MARCH 12th, 2025 PASTOR DON PIEPER
“The Life You've Always Wanted!” Eph 2:1-10/Mark 1:6-15
“MORPHING TIME!”
Thanks to the marvels of media, or the media of Marvel, children grow up with all kinds of heros. As it so happens, one of the most profound stateements I've ever heard about the human condi-tion was one that was spoken by one of my childhood heros, Popeye the Sailor Man. Anyone remember him? When he was frustrated or feeling inadequate, Popeye would mutter, “I yam what I yam”.
Popeye was not a particularly sophisticated guy. He didn't seem to have a degree of any kind. He'd never been in therapy, though that might've helped. He was woefully out of touch with his inner child and had delusions about the medicinal properties of green vegetables – particularly of canned spinach – Yuck! But he knew who he was: a simple, sea-faring pipe-smoking, Olive Oyl-loving sailor man, and didn't pretend to be anything else. He owned his story, as they say.

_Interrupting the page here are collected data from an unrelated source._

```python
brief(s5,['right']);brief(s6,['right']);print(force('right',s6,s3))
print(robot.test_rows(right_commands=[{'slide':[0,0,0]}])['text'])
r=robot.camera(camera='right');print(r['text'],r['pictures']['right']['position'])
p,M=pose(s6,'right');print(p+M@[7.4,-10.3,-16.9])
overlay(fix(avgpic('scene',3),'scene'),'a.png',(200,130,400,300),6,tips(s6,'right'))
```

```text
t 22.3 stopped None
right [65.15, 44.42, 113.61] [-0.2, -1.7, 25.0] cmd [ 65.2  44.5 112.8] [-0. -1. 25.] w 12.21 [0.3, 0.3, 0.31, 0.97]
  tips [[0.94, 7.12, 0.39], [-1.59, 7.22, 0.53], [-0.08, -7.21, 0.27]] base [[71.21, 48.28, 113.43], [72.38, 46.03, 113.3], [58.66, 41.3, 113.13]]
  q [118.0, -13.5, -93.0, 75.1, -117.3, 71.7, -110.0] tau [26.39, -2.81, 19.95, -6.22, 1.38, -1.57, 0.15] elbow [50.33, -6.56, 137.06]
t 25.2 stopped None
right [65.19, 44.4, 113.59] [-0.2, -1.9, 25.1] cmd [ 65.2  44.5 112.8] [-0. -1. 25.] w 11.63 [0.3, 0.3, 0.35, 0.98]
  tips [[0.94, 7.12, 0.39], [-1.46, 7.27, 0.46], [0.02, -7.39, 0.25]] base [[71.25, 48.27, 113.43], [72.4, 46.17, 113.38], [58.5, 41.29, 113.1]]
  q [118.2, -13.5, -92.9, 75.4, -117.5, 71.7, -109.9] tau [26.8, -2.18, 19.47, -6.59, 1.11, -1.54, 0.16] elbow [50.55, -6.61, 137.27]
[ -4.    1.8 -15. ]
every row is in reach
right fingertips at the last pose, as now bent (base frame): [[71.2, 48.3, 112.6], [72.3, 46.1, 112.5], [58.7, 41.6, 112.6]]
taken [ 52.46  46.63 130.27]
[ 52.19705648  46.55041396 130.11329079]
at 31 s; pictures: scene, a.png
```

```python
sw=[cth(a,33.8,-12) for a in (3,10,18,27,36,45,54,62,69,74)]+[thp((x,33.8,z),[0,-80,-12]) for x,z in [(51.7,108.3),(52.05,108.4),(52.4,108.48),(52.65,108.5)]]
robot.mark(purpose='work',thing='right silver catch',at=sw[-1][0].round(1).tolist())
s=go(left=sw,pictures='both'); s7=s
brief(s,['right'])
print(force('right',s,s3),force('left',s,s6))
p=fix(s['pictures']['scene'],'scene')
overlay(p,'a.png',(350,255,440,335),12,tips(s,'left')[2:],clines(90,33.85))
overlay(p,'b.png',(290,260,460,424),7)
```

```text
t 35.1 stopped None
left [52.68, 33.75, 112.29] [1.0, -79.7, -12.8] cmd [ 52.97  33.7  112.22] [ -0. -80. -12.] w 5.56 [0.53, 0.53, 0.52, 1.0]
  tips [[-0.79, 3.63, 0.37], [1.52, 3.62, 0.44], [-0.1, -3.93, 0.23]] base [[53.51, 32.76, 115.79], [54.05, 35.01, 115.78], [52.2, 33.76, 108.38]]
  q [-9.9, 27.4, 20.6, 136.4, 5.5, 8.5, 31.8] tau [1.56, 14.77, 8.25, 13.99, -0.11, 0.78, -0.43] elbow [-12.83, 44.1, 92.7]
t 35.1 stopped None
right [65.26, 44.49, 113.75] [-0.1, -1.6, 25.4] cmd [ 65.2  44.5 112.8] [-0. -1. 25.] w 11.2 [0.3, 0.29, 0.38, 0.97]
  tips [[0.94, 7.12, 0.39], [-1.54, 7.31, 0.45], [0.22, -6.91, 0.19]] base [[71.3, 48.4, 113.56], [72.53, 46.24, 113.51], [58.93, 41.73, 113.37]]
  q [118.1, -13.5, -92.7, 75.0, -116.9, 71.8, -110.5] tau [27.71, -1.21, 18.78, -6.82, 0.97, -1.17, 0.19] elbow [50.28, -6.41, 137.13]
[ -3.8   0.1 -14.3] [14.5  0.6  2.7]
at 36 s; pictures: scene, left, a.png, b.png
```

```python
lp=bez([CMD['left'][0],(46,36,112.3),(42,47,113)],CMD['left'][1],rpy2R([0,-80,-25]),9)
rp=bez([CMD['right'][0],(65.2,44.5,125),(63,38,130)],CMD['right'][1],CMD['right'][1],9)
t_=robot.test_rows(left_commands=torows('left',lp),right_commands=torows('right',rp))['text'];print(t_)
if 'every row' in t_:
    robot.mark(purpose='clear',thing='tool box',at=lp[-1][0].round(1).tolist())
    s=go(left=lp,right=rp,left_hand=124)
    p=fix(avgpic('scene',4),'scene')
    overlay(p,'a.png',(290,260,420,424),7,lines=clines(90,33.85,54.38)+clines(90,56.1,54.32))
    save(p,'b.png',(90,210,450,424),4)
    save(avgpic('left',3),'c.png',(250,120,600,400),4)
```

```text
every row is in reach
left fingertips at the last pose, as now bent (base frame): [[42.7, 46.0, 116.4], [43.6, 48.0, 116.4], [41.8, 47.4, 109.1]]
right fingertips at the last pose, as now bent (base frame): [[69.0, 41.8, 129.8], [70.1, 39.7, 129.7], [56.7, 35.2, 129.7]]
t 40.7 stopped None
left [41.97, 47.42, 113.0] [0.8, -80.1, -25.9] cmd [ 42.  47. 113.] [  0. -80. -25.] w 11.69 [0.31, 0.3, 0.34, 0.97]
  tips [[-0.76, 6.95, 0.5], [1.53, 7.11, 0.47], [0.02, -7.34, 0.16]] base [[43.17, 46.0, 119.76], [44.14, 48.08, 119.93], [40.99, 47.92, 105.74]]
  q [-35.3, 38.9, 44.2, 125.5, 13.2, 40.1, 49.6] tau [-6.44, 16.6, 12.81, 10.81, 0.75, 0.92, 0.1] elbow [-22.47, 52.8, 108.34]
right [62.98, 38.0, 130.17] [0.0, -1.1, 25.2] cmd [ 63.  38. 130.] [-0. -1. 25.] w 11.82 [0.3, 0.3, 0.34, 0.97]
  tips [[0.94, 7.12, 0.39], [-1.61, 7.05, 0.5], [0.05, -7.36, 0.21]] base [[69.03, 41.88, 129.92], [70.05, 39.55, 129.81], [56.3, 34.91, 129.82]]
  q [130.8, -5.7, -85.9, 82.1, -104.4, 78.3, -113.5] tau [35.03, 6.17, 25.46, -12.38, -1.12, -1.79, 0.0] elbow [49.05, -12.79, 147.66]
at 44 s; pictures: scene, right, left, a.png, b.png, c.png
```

“I yam what I yam!” I always thought there was a note of sadness in Popeye's expression. It was generally offered as an explanation of his shortcomings. It certainly doesn't anticipate much growth or positive change. It doesn't leave much of a shot at getting to be what he yam not. Don't get your hopes up. Don't expect too much. I yam what I yam, and as often noted, that's all that I yam!
One summer during my seminary years, I enrolled in C.P.E., Clinical Pastoral Education, or eradiction, as we called it. I and five other 'student chaplains' sat in a room five days a week with a supervisor who'd conduct sessions that felt like group therapy. I was frequently praised by my peers for being “the wise man of the group”, which always made me feel uncomfortable. I'd often dismiss their praise with some self-depriciating humor until one day our supervisor interupted. “Oh, there goes Pieper again, hobbling around with his wooden leg!” Huh?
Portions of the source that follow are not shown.